Stars wheel overhead. He senses them without looking at them, knows where they are, what their position means chronologically.  New thoughts enter his head of their own accord, thoughts of painfully bright light bulbs, and infinitely brighter and infinitely more painful sunlight. There is plenty of time to deal with that at the pace he is going, but he decides to speed up anyway.  His legs begin to move even faster, until they are practically in a blur of motion. The bottoms of his feet begin to heat up, an initially pleasant, and then a not so pleasant feeling as the boot soles themselves begin to melt and come apart from the friction. Begrudgingly he slows down.  He will need tougher footwear, obviously.

Part 8


A creaking sound comes from one end of the darkened front porch, and with it the sound of glass crunching under boot heels.  It is the porch swing, swaying back and forth. 
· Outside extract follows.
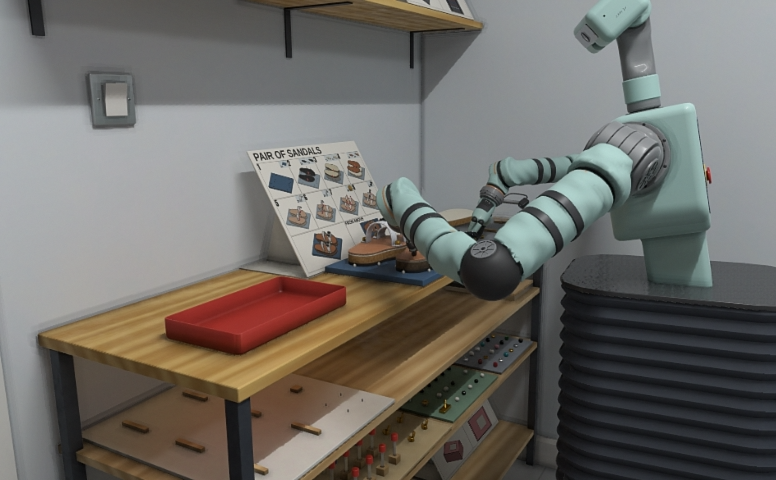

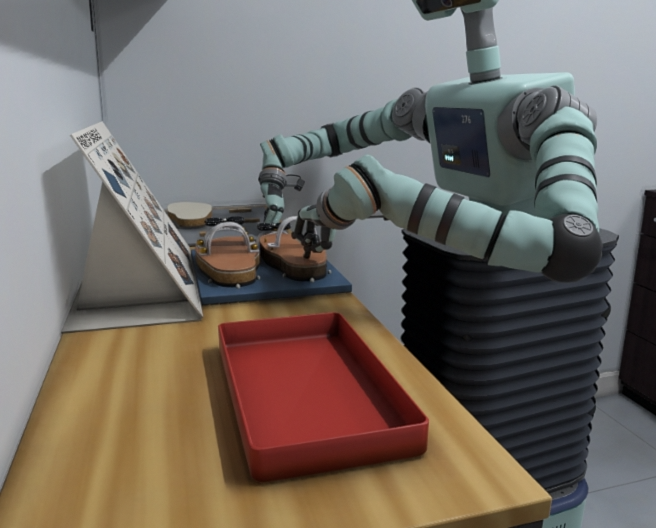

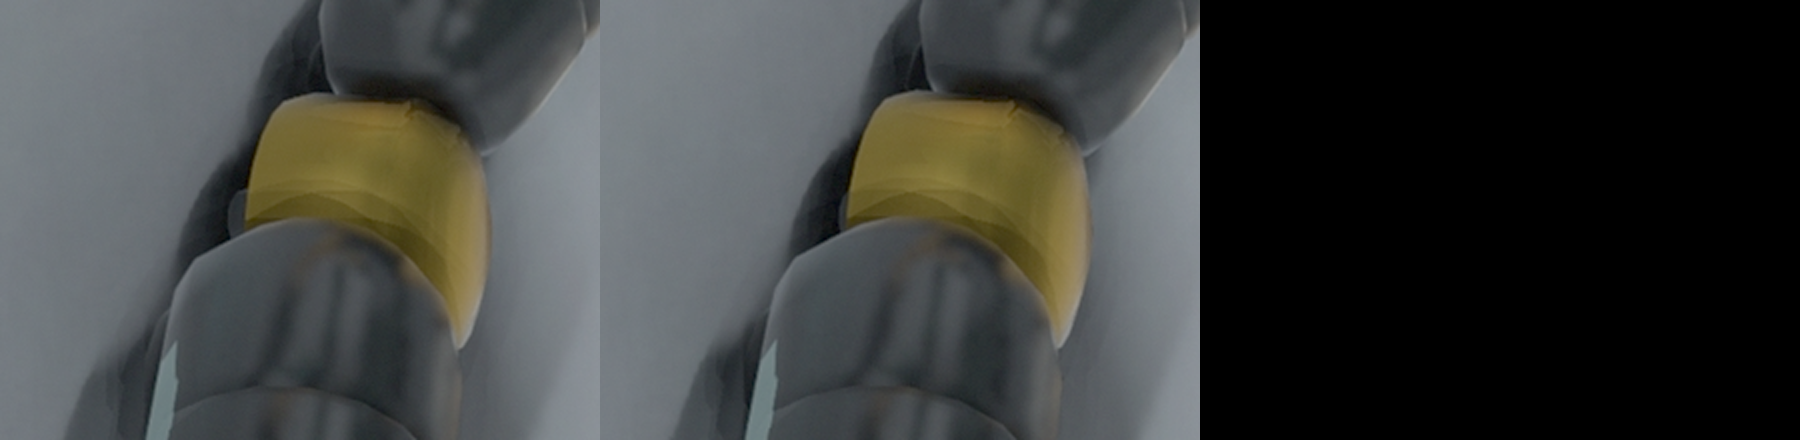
He sits, digesting and thinking. The porch light had been uncomfortable, blinding.  The darkness suits him much better. Just before he had shattered the bulb, though, he thought to check his pockets.  In his back pocket, he found a wallet.  Inside was a folded paper driver’s license.  Apparently his name is Ricky Foster, and he lives in some place called Ponca City, Oklahoma.  He tries to recall being Ricky Foster, or living in Ponca City.  Nothing comes to him, not even a glimmer.  His very first memory is waking up under the chestnut tree.  He concentrates a long time, but can find absolutely no memories of anything before that moment. 
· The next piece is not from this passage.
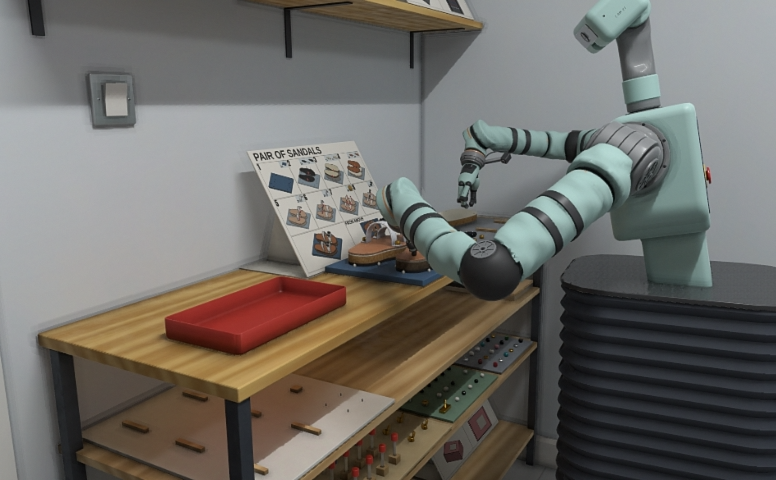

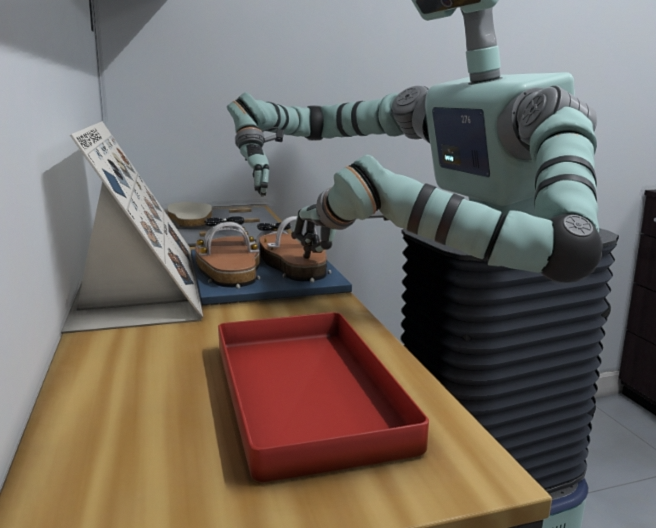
Yet he can read.  And a calendar he had noticed on the kitchen wall had showed that it was 1958.  Based on the 1941 birth date on his driver’s license, he is 17.  So he can do simple math, too. 

He even knows the term for what he is.  The only thing missing from his memory seems to be a knowledge of who he had been before tonight, the person that had called himself Ricky Foster.  And how he became this way.  But there is one thing he does know.  He lives at 237 Bradbury Street in Ponca City, and if he is only 17, there is a good chance he lives with parents.